Eine wichtige Ziel für die Entwicklung des Roboters war es, dass er die bereits jetzt in Einrichtungen vorhandenen Handwagen transportieren kann, ohne dass sie aufwendig umgerüstet werden müssen. Lediglich eine gewisse Bodenfreiheit zum Unterfahren des Wagens muss gegeben sein.
Wäschetransport ein komplettes Pflegeheim
Ein einzelner Roboter genügt, um beispielsweise den Wäschetransport für ein komplettes Pflegeheim zu automatisieren. Wenn Zeit ist, kann der Roboter weitere Transportdienste für Medikamente, Verbandsmaterial und mehr übernehmen. Zeitgesteuert können Routinetransporte ausgeführt oder spontan über ein Tablet oder Smartphone angefordert werden. „Je nach Anwendungsszenario und Integration in etablierte Abläufe in den Einrichtungen ist der Wagen für die reguläre Patientenversorgung oder für den spontanen Einsatz oder Springerdienst nutzbar“, erläutert Jacobs die Einsatzmöglichkeiten.
Wirtschaftlichkeit im Fokus
Forschende des Fraunhofer-Zentrums für Internationales Management und Wissensökonomie IMW unter Leitung von Dr. Marija Radic untersuchte die Wirtschaftlichkeit des Roboters auf Basis einer Lebenszykluskostenrechnung. Sie umfasst alle Kosten, die auf den gemessenen und zukünftig erreichbaren Leistungsdaten und den Kosten des Roboters von der Anschaffung bis zur Entsorgung anfallen. Als Vergleichswert wurden die Kosten einer Hauswirtschaftskraft herangezogen, die lediglich die genannten Transporte durchführt. Eine solche Kraft verbringt derzeit täglich mehrere Arbeitsstunden mit dem Transport von Schmutzwäsche von allen Wohnbereichen zu einem Lagerbereich im Keller. Hinzu kommt das Verteilen von Frischwäsche auf die Wohnbereiche.

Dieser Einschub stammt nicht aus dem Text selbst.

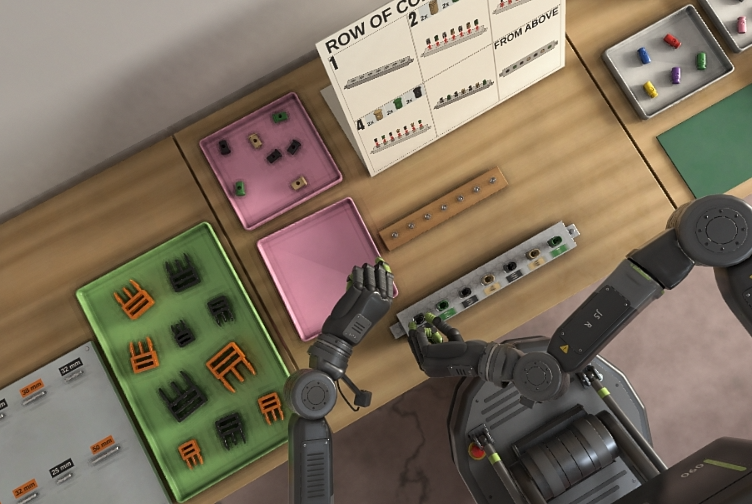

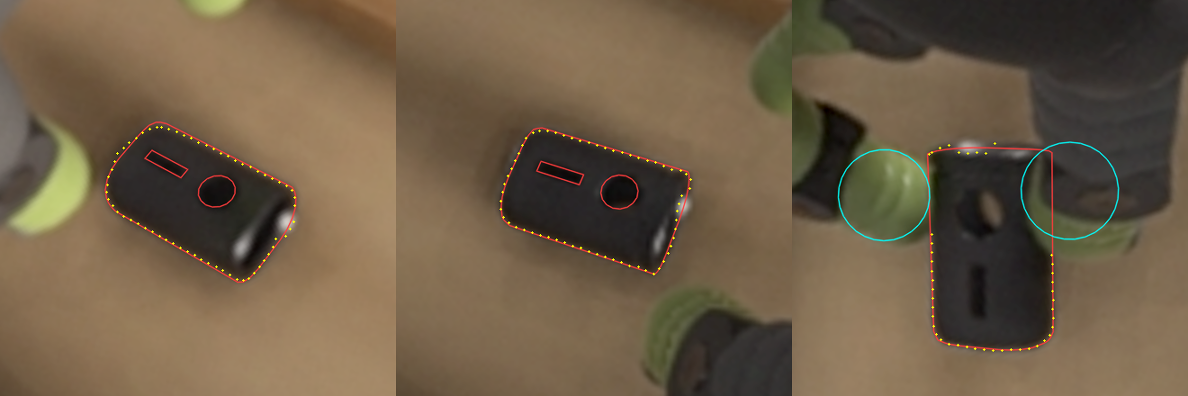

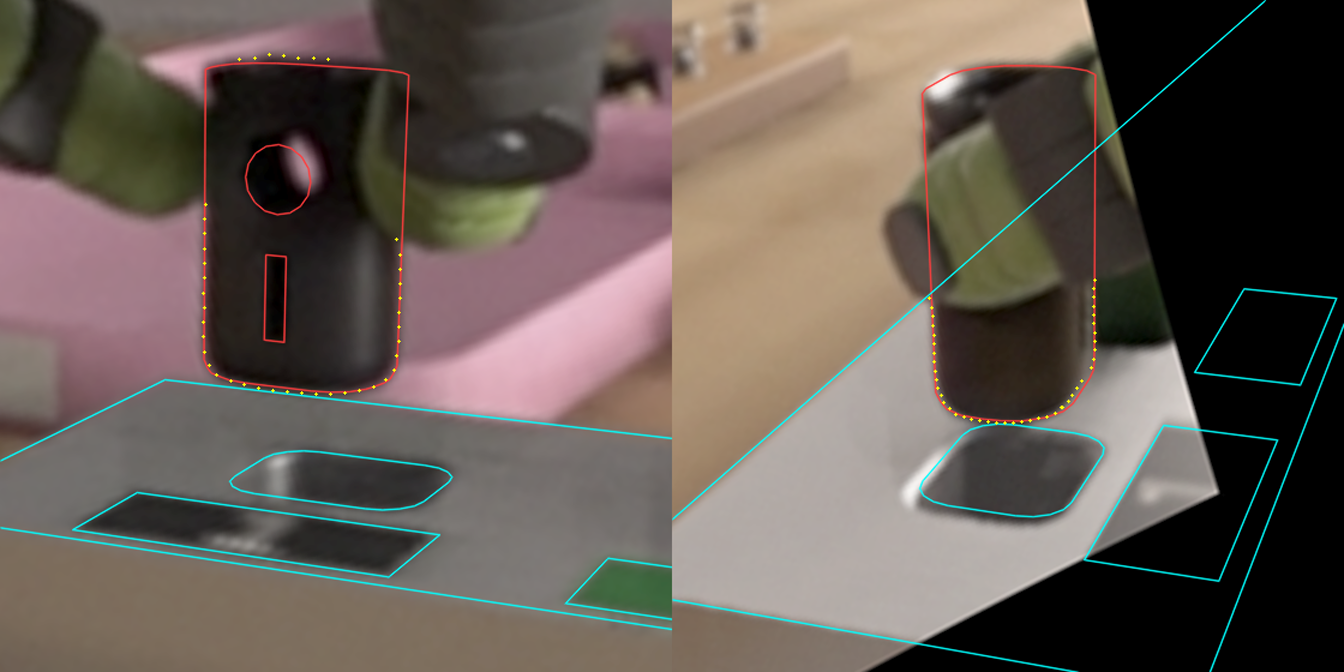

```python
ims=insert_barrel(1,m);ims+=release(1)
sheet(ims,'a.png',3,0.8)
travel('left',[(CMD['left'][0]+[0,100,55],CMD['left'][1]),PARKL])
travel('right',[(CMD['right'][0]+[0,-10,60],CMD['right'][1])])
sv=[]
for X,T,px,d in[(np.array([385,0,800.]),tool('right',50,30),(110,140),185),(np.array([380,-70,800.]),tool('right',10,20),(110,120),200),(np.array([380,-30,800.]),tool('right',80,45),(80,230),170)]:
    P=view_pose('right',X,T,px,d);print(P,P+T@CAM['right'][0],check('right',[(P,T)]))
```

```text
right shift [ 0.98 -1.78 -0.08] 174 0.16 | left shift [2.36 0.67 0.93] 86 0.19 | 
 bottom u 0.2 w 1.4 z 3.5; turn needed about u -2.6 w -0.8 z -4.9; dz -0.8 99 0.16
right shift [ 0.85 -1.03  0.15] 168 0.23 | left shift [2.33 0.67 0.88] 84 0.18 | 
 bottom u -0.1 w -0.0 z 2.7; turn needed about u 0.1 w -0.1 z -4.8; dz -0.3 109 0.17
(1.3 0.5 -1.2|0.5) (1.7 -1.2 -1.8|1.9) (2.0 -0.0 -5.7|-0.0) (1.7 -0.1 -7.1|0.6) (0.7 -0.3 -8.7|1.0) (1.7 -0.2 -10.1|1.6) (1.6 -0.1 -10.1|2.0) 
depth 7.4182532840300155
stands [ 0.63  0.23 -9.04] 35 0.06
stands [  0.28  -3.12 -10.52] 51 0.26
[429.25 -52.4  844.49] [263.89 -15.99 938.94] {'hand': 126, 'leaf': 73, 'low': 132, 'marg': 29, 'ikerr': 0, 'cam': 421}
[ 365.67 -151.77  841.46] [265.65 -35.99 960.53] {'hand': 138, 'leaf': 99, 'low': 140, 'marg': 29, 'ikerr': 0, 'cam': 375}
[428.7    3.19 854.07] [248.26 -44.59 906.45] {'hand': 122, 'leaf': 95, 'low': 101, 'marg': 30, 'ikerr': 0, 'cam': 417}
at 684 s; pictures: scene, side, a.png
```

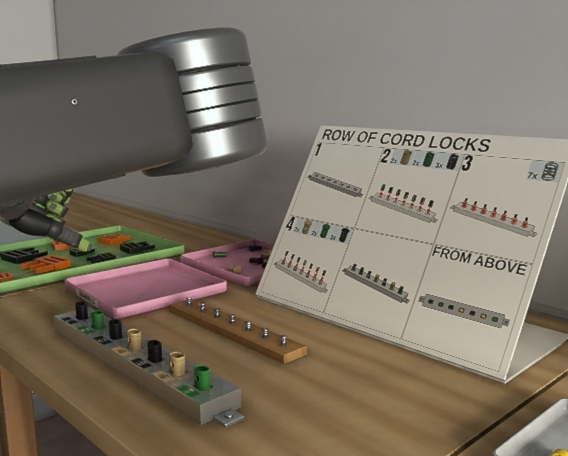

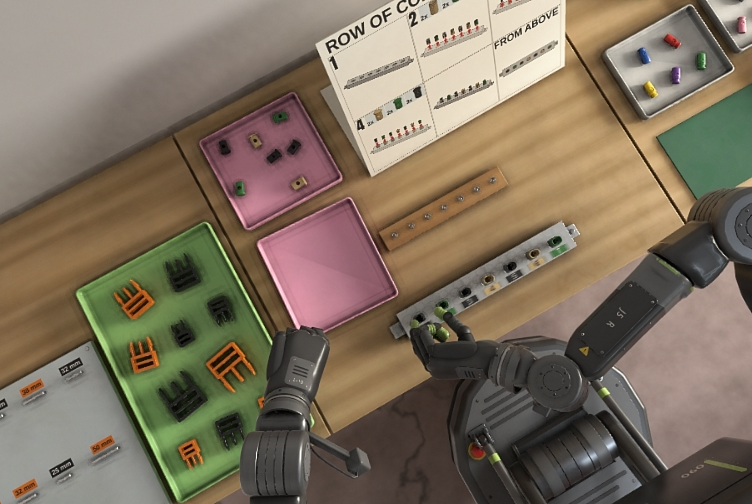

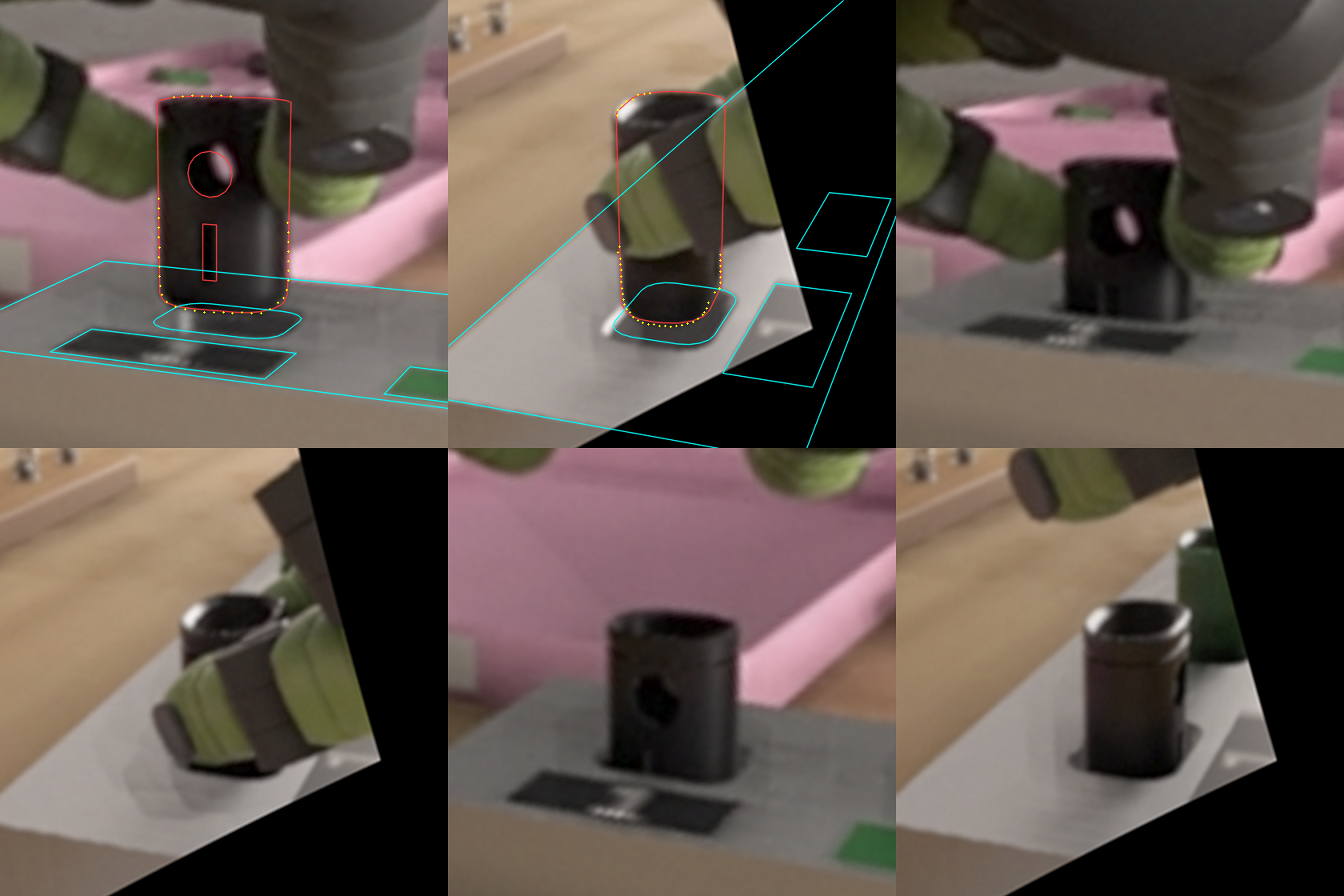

„Übernimmt ein Roboter den gesamten Transport der Schmutz- und Frischwäsche, kann er bereits bei einer Abschreibungsdauer von drei Jahren wirtschaftlich eingesetzt werden“, so Dr. Marija Radic, Abteilungsleiterin am Fraunhofer IMW. Die Wirtschaftlichkeit lasse sich noch deutlich steigern, wenn der Roboter weitere Transportdienste übernehme.
Vertriebspartner gesucht
In den nächsten Wochen soll der neu entwickelte Transportroboter in Pflegeeinrichtungen getestet werden. Anhand der so gewonnenen Erkenntnisse wollen die Forschenden die Technik weiterentwickeln und optimieren. Geplant ist außerdem, parallel dazu mögliche Hersteller und Vertriebspartner anzusprechen, die den Roboter in Zukunft als Serienprodukt weiterentwickeln und vertreiben wollen.